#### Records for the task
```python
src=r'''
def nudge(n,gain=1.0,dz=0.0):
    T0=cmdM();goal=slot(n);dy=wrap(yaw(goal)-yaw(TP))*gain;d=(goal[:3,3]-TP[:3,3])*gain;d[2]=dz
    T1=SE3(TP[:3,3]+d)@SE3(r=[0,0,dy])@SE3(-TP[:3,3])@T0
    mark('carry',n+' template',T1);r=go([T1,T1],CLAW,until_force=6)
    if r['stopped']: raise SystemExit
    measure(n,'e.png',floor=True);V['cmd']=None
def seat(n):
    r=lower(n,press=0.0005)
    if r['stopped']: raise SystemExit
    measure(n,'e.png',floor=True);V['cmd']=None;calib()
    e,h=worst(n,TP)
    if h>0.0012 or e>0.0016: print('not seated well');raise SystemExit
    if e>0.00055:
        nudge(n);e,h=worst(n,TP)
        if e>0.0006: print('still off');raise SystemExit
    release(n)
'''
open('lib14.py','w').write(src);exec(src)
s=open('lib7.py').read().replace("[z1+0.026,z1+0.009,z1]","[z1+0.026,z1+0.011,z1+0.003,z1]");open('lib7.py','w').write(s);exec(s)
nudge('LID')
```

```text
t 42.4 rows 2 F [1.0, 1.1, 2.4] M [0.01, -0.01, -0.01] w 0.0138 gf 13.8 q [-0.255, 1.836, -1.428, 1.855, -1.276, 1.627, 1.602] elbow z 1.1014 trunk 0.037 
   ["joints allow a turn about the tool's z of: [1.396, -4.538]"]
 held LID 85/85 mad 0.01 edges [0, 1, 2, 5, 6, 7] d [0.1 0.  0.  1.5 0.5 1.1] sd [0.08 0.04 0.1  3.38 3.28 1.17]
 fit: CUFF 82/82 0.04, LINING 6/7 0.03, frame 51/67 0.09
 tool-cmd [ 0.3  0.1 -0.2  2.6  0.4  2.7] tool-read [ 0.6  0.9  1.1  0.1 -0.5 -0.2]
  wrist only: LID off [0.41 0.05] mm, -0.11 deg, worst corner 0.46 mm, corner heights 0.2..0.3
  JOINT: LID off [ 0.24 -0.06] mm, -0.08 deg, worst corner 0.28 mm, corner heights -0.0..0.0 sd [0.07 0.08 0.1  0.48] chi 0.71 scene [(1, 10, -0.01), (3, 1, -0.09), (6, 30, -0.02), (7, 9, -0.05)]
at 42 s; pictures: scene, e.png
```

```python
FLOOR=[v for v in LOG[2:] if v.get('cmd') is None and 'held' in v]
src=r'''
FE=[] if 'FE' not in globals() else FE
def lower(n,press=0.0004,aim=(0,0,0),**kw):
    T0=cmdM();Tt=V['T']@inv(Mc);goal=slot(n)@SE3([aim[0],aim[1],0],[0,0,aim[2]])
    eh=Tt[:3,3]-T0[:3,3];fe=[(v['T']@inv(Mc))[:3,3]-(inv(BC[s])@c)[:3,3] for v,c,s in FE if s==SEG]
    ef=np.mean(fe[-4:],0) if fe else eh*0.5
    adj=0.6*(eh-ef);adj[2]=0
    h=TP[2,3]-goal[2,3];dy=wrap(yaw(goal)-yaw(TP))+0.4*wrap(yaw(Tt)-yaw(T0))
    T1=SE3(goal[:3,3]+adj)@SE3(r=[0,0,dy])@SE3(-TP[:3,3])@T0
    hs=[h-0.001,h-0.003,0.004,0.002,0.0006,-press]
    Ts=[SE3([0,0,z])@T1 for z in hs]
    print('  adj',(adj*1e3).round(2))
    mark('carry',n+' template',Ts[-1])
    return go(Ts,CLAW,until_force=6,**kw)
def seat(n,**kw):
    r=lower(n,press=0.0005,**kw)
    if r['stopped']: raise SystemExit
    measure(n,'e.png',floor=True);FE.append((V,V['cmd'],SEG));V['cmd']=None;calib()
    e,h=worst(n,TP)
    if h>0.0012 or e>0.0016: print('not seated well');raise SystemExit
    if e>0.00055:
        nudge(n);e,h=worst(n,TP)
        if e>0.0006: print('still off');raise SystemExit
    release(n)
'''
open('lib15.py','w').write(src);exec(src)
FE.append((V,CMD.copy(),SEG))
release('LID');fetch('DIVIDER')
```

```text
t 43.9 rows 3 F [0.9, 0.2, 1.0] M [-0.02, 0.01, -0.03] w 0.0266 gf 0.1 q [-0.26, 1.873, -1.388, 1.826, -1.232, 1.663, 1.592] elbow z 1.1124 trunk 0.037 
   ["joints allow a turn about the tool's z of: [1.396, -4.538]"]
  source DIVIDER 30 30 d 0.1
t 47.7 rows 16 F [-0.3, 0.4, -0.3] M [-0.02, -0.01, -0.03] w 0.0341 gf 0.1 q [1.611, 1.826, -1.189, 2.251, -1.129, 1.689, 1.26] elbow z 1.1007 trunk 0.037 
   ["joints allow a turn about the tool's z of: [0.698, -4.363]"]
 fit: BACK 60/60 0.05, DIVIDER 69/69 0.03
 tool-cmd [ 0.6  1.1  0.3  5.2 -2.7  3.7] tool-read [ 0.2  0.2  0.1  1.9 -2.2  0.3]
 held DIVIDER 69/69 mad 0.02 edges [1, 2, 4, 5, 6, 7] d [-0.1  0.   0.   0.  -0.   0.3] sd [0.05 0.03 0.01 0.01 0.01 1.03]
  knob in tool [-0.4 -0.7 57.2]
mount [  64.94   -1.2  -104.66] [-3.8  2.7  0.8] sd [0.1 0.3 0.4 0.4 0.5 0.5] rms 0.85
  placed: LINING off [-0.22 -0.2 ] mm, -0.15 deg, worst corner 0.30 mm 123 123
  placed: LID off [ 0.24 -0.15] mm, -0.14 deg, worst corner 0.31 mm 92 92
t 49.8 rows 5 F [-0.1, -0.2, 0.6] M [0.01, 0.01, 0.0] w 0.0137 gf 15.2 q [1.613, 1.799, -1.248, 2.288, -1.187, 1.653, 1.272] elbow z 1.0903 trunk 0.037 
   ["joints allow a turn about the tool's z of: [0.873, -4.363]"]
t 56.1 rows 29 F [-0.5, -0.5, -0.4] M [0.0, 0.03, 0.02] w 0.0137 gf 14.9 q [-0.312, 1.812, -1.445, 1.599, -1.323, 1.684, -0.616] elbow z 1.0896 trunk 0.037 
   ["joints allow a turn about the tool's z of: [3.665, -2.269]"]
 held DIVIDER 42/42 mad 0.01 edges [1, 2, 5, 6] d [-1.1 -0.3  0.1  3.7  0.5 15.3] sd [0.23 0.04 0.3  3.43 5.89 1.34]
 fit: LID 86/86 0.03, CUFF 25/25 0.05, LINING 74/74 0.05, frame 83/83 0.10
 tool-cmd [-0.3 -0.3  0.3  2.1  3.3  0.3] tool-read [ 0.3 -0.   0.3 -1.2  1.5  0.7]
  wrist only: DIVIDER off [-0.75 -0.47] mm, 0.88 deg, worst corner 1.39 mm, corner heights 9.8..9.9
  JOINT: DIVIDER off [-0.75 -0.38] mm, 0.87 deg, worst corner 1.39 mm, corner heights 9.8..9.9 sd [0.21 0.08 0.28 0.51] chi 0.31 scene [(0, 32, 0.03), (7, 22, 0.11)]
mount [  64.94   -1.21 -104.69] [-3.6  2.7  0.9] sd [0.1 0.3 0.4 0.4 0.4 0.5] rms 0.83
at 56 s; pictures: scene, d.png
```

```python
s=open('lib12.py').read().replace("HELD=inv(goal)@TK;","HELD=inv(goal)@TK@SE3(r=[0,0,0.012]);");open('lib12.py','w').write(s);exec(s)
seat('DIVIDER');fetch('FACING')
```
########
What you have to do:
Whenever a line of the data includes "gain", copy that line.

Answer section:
def nudge(n,gain=1.0,dz=0.0):
    T0=cmdM();goal=slot(n);dy=wrap(yaw(goal)-yaw(TP))*gain;d=(goal[:3,3]-TP[:3,3])*gain;d[2]=dz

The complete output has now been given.